Me daba pavor. Sentía mucho miedo. No podía mover un músculo: me quedaba tieso, inmóvil. Sufría, y notaba cómo se aceleraban mis ideas; me llenaba de dudas y de falsas certezas. No tenía motivos, ni razones lógicas, y buscaba excusas.
Mi corazón saltaba dentro de mi pecho; veía mi vida salirse de control. Las manos y las rodillas me comenzaron a temblar; dejaron de obedecerme también los pulmones, y quizás no tenía control de ninguna extremidad de mi cuerpo.
Cerré los ojos, tomé una buena bocanada de aire y me dirigí temblando hasta mi escondite, dentro del depósito del baño. Tomé la jeringa, la cuchara y el encendedor… puse la aguja en mi brazo; sentí cómo me llenaba de energía, sentí la luz y el calor; una brisa acarició mis ojos, y volví a ser dueño de todo mi ser.

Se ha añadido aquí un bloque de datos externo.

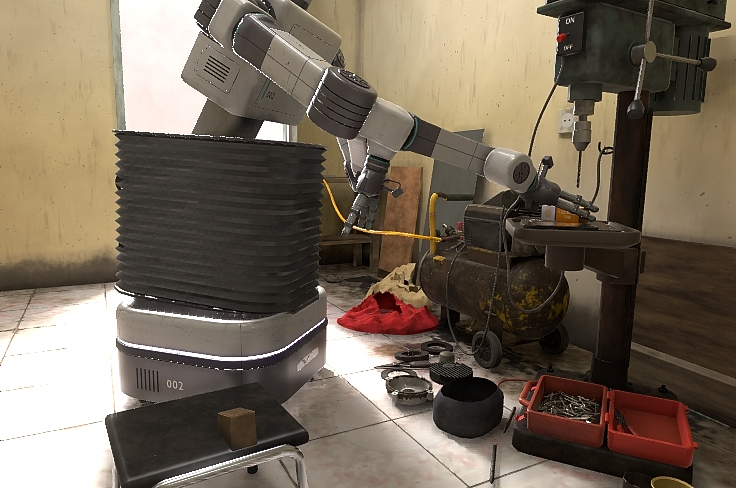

Una música agradable comenzó a escucharse, algo así como un ritmo folk. Recordé muchas cosas de inmediato: el día que la conocí, el día que me besó, la primera noche juntos y, por supuesto, el día de bodas. Fue mágico, aun a pesar de haber sido un día tan largo… ¡Pero cómo disfruté esa noche! Fuimos todo en uno… el nacimiento de nuestra hija.
Y, cuando más lindos recuerdos se me presentaban, comencé a sentir que esa luz se iba atenuando. Recordé el día que la encontré en nuestra cama con él, el momento en que lo apuñalé y el momento en que se cerró esta puerta detrás de mí.